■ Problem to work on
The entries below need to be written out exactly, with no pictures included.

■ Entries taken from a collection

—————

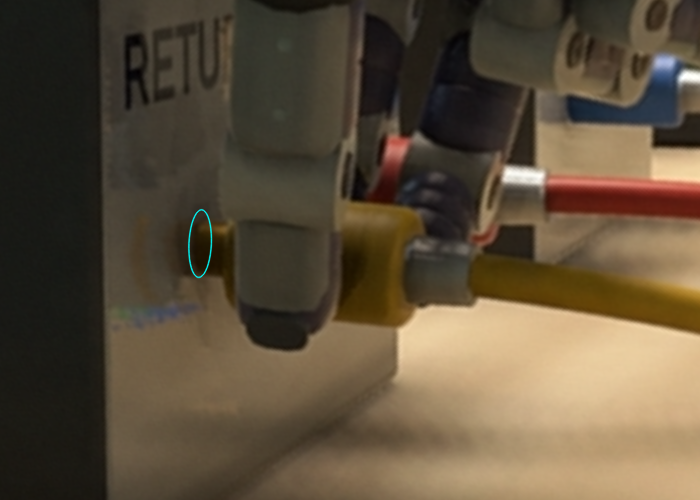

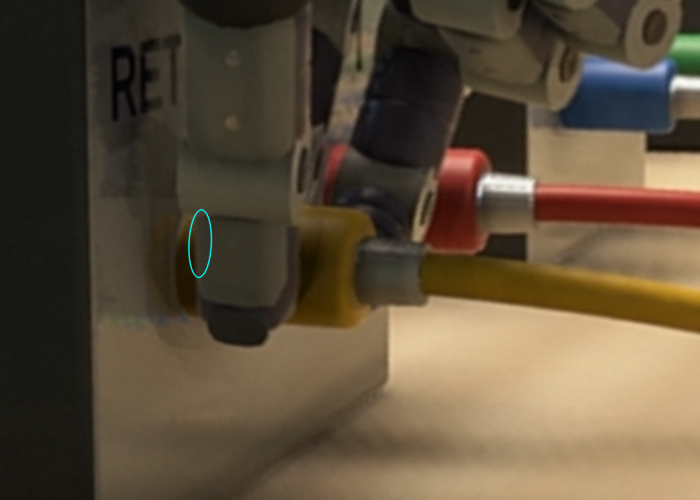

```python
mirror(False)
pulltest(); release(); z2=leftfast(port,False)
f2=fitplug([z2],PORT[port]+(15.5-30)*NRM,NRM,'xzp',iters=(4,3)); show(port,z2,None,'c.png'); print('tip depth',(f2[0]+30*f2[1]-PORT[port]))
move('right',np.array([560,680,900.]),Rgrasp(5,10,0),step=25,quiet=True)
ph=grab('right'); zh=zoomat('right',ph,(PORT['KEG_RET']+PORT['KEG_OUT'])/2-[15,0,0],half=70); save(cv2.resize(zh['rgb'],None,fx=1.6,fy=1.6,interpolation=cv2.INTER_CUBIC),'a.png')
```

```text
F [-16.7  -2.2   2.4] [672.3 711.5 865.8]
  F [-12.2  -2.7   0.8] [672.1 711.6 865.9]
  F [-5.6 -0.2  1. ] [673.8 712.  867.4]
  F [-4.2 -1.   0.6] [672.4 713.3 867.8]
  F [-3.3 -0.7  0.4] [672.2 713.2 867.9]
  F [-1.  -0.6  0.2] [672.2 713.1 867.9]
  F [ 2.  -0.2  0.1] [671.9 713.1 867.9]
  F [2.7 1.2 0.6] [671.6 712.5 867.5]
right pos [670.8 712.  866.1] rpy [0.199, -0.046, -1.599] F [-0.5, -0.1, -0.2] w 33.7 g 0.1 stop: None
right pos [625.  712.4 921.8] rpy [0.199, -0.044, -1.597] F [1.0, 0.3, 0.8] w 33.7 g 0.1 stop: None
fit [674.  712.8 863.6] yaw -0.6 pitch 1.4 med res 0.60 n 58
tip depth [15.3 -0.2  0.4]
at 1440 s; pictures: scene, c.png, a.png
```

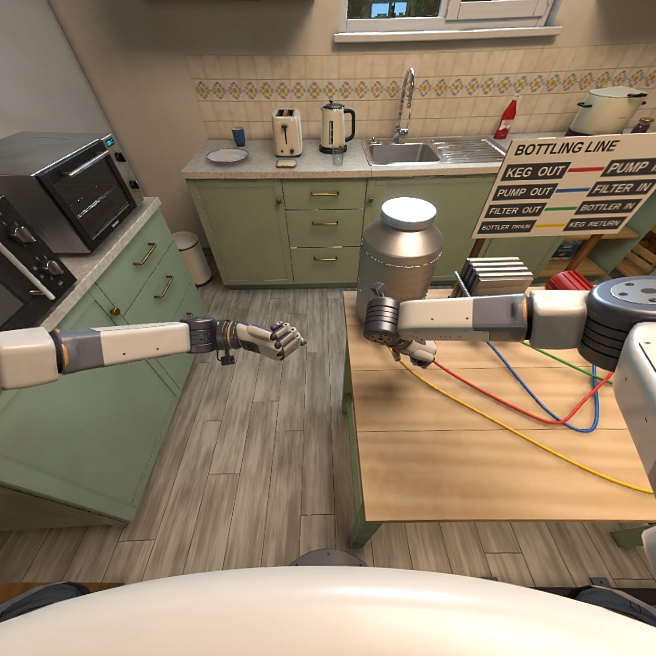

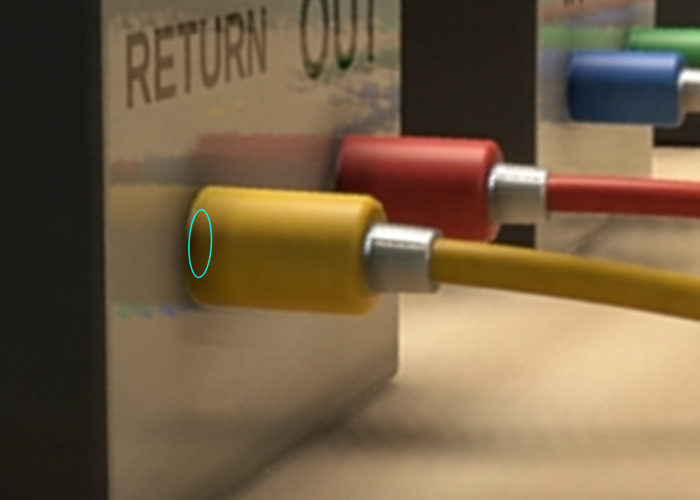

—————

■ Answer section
```python
mirror(False)
pulltest(); release(); z2=leftfast(port,False)
f2=fitplug([z2],PORT[port]+(15.5-30)*NRM,NRM,'xzp',iters=(4,3)); show(port,z2,None,'c.png'); print('tip depth',(f2[0]+30*f2[1]-PORT[port]))
move('right',np.array([560,680,900.]),Rgrasp(5,10,0),step=25,quiet=True)
ph=grab('right'); zh=zoomat('right',ph,(PORT['KEG_RET']+PORT['KEG_OUT'])/2-[15,0,0],half=70); save(cv2.resize(zh['rgb'],None,fx=1.6,fy=1.6,interpolation=cv2.INTER_CUBIC),'a.png')
```

```text
F [-16.7  -2.2   2.4] [672.3 711.5 865.8]
  F [-12.2  -2.7   0.8] [672.1 711.6 865.9]
  F [-5.6 -0.2  1. ] [673.8 712.  867.4]
  F [-4.2 -1.   0.6] [672.4 713.3 867.8]
  F [-3.3 -0.7  0.4] [672.2 713.2 867.9]
  F [-1.  -0.6  0.2] [672.2 713.1 867.9]
  F [ 2.  -0.2  0.1] [671.9 713.1 867.9]
  F [2.7 1.2 0.6] [671.6 712.5 867.5]
right pos [670.8 712.  866.1] rpy [0.199, -0.046, -1.599] F [-0.5, -0.1, -0.2] w 33.7 g 0.1 stop: None
right pos [625.  712.4 921.8] rpy [0.199, -0.044, -1.597] F [1.0, 0.3, 0.8] w 33.7 g 0.1 stop: None
fit [674.  712.8 863.6] yaw -0.6 pitch 1.4 med res 0.60 n 58
tip depth [15.3 -0.2  0.4]
at 1440 s; pictures: scene, c.png, a.png
```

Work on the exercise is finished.